La rumeur circulait déjà en Algérie, depuis le milieu de l’année 2011, qu’Aït Ahmed serait en train de négocier secrètement avec le pouvoir occulte, avec la complicité du défunt Abdelhamid Mehri son éventuelle adhésion au plan de sauvetage du pouvoir de Bouteflika.

Suite à l’annonce du FFS, vendredi 2 mars, de sa participation aux législatives de 2012, les Algériens, partis politiques, associations et personnalités indépendantes ou simples citoyens militants, qui ont pris le parti de résister et de lutter contre la dictature dans la rupture avec ce système, se voient soudainement amoindris et perdent l’apport de la principale contribution qui constitue leur force.

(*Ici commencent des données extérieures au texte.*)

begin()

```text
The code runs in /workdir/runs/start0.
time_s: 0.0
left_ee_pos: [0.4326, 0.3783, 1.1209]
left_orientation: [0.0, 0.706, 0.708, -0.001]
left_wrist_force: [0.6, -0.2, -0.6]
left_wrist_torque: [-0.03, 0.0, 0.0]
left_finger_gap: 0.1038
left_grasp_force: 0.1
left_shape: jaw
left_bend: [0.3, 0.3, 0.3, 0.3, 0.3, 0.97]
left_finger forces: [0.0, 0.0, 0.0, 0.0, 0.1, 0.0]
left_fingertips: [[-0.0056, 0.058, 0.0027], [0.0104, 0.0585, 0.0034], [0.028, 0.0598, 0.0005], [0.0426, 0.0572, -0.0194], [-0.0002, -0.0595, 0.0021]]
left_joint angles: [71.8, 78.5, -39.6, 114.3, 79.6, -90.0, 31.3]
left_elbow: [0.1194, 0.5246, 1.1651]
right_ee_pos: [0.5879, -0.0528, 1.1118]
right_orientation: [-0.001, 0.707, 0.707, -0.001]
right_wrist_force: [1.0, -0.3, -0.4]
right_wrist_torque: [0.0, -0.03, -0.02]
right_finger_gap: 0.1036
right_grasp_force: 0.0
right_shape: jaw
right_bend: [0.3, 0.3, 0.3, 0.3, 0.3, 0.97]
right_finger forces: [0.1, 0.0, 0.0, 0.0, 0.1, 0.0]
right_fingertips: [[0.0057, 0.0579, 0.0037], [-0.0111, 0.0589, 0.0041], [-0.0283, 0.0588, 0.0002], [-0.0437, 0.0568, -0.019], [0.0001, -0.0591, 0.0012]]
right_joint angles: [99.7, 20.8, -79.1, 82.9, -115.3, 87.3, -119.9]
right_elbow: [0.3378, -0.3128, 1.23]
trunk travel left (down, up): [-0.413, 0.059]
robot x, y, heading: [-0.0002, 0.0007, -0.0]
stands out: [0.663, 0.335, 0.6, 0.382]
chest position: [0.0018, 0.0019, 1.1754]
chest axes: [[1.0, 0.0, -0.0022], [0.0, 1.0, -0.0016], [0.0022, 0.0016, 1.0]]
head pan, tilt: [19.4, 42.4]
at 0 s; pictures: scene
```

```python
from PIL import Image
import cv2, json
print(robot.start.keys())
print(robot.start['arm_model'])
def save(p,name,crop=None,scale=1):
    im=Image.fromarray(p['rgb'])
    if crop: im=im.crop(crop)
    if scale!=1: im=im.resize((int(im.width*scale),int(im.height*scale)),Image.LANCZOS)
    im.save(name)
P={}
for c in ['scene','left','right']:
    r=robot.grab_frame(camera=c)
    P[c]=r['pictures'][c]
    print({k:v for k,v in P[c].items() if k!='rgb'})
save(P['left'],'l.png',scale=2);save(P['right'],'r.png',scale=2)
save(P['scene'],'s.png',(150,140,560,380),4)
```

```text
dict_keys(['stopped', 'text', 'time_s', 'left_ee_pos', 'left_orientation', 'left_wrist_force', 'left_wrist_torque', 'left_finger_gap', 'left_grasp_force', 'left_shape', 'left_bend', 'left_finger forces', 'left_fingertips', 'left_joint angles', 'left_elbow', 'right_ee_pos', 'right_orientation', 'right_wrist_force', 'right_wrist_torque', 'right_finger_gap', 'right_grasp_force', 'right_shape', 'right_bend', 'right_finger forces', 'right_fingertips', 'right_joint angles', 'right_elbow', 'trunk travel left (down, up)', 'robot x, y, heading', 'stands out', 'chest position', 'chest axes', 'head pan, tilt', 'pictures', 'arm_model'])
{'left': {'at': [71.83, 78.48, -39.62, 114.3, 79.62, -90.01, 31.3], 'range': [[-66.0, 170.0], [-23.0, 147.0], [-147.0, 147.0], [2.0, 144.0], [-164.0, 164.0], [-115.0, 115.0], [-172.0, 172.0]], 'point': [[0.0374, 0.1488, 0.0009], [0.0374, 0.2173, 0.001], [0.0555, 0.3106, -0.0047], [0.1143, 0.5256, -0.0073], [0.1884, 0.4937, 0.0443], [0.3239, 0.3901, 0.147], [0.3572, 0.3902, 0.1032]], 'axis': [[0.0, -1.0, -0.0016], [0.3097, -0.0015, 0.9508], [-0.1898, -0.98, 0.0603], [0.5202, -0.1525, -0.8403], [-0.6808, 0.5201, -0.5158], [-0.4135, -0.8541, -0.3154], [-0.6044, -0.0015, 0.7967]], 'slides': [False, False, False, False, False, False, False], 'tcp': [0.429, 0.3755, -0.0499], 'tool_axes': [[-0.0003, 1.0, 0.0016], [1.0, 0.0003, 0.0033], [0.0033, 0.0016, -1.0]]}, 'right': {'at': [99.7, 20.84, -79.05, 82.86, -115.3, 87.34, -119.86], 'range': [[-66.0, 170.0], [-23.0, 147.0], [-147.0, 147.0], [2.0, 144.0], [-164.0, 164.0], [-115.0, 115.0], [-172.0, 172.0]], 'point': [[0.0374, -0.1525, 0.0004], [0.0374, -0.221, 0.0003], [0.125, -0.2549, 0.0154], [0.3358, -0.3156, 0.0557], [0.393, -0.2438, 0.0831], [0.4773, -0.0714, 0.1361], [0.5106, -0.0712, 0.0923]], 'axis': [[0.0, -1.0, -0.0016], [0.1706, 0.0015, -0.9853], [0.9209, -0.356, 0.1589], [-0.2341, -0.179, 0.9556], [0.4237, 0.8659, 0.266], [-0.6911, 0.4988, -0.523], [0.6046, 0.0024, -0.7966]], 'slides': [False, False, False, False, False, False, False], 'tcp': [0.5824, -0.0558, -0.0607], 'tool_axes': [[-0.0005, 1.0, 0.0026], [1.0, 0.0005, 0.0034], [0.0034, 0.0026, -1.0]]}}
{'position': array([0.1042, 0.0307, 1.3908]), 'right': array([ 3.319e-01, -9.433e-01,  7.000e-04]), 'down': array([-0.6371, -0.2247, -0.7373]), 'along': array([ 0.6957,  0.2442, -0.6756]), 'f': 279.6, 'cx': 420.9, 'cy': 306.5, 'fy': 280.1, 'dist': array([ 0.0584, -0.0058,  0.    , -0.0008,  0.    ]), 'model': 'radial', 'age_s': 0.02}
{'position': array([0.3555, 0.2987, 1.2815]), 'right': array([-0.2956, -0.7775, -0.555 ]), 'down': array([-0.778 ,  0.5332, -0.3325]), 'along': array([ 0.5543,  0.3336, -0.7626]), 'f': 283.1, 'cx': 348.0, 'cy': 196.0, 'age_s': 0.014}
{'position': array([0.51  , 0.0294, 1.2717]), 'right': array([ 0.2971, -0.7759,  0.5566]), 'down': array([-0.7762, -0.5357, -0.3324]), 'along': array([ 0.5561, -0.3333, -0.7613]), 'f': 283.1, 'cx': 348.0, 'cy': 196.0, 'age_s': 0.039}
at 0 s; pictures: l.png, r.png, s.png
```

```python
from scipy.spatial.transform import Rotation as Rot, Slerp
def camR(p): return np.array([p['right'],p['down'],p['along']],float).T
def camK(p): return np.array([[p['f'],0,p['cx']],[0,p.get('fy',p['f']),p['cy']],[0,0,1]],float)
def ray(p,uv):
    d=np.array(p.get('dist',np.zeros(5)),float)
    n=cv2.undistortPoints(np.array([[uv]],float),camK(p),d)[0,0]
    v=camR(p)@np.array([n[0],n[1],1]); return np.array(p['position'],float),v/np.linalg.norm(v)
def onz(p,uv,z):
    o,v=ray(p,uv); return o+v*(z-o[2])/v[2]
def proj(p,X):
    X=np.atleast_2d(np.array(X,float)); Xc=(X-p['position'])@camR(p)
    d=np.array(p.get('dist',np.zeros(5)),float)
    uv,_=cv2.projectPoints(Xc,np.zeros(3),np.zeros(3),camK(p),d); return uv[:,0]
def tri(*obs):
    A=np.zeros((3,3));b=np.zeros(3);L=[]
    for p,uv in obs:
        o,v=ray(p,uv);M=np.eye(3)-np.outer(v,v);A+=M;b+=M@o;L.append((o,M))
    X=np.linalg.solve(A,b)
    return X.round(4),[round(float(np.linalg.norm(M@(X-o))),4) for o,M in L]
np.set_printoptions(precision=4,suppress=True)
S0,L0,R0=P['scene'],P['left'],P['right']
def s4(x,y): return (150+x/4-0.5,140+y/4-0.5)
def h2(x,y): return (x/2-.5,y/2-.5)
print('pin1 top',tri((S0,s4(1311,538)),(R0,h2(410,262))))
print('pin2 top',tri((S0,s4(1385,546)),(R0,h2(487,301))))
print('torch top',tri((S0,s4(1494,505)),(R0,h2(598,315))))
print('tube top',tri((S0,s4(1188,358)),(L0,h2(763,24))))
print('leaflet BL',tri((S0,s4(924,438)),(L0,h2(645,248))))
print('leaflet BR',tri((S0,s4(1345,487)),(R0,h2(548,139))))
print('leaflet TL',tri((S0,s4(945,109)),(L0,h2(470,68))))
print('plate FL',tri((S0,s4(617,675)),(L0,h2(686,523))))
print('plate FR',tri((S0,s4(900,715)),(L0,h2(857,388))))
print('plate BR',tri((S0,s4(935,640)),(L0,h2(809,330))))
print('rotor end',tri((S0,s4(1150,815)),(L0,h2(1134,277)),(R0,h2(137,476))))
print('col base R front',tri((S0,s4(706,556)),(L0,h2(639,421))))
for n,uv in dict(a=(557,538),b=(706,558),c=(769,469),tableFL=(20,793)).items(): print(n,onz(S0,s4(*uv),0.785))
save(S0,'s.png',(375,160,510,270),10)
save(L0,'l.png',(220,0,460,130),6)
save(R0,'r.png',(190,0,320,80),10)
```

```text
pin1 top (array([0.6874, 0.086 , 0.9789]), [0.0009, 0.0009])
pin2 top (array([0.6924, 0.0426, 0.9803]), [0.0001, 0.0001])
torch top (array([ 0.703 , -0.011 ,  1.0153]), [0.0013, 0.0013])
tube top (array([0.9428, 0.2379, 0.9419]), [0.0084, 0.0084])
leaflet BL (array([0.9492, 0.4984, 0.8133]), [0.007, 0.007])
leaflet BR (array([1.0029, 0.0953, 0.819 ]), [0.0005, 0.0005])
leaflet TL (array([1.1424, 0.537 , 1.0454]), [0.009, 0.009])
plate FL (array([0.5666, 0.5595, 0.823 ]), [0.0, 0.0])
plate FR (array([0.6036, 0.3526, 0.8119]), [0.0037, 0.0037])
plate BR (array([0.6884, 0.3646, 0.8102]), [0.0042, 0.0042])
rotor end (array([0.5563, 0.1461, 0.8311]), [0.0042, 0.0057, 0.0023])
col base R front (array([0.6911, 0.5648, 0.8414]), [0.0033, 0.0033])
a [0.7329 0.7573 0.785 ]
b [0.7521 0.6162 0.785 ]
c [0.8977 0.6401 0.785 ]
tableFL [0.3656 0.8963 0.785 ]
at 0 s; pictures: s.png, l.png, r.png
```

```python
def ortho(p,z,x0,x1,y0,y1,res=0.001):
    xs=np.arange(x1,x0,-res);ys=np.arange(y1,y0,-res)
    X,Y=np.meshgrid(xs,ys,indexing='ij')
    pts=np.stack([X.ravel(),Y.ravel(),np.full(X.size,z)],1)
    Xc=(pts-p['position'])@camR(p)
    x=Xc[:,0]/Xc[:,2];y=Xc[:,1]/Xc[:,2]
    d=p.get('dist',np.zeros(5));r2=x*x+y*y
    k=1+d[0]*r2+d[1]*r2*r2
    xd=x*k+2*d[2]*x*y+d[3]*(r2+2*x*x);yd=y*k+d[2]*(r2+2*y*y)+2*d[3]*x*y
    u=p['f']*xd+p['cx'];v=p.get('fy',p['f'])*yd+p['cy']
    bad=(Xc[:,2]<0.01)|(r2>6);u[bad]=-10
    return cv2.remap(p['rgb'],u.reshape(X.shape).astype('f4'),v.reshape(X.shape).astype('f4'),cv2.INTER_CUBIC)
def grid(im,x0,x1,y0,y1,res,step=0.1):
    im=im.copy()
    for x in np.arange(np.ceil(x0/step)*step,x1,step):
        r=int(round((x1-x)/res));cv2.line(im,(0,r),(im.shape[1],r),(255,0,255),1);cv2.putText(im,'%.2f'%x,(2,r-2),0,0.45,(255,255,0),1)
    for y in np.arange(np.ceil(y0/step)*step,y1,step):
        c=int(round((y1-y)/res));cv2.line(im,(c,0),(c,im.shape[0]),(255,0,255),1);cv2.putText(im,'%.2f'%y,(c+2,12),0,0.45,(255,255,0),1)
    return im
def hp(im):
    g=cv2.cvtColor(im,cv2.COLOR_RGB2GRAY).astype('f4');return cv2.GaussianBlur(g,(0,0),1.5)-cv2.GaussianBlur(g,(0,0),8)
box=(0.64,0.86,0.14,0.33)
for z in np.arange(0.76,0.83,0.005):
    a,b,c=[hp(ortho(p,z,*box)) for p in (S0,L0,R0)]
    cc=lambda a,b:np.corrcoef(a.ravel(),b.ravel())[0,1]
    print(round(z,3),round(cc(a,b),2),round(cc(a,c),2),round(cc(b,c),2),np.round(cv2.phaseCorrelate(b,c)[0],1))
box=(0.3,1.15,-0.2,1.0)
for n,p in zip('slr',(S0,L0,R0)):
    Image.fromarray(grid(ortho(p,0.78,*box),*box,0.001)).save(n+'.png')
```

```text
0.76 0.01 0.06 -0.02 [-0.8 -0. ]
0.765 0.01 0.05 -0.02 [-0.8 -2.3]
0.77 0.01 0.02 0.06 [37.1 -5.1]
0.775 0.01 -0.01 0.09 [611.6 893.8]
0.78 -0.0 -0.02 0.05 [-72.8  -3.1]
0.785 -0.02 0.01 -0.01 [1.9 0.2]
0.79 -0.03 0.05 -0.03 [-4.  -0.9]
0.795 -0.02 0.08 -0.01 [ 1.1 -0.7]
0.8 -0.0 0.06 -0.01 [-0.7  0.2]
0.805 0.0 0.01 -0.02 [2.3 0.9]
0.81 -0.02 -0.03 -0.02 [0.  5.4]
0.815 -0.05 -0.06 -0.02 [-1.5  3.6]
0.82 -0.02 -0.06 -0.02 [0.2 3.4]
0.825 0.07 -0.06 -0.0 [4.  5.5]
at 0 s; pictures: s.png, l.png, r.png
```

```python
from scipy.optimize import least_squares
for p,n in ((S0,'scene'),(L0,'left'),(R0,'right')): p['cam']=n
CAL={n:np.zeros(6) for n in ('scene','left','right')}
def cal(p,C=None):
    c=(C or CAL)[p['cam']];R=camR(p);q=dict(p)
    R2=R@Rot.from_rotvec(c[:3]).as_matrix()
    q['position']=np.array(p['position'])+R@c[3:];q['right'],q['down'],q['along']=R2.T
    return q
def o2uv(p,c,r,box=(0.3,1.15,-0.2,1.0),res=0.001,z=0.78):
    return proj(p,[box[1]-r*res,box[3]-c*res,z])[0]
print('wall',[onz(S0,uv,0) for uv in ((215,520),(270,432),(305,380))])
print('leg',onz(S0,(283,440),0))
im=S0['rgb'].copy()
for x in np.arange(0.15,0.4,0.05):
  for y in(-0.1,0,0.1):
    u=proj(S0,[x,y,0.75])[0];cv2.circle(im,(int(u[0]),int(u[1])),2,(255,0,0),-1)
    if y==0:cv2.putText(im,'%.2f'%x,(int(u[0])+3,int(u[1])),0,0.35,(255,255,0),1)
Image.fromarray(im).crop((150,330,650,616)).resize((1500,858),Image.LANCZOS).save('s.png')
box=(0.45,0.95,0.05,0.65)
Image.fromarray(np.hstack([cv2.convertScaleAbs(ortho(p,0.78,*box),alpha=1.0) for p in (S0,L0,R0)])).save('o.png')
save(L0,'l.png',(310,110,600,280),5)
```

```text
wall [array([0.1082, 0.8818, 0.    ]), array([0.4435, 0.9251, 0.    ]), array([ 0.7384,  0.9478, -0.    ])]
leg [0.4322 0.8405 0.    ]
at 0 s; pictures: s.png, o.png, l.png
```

La rumeur circulait déjà en Algérie, depuis le milieu de l’année 2011, qu’Aït Ahmed serait en train de négocier secrètement avec le pouvoir occulte, avec la complicité du défunt Abdelhamid Mehri, son éventuelle adhésion au plan de sauvetage, initié par celui-ci pour s’en sortir de la crise de légitimité devant laquelle il s’était trouvé confronté suite à la chute des dictateurs de la région, qui ont été pris de court par la révolte de leurs peuples.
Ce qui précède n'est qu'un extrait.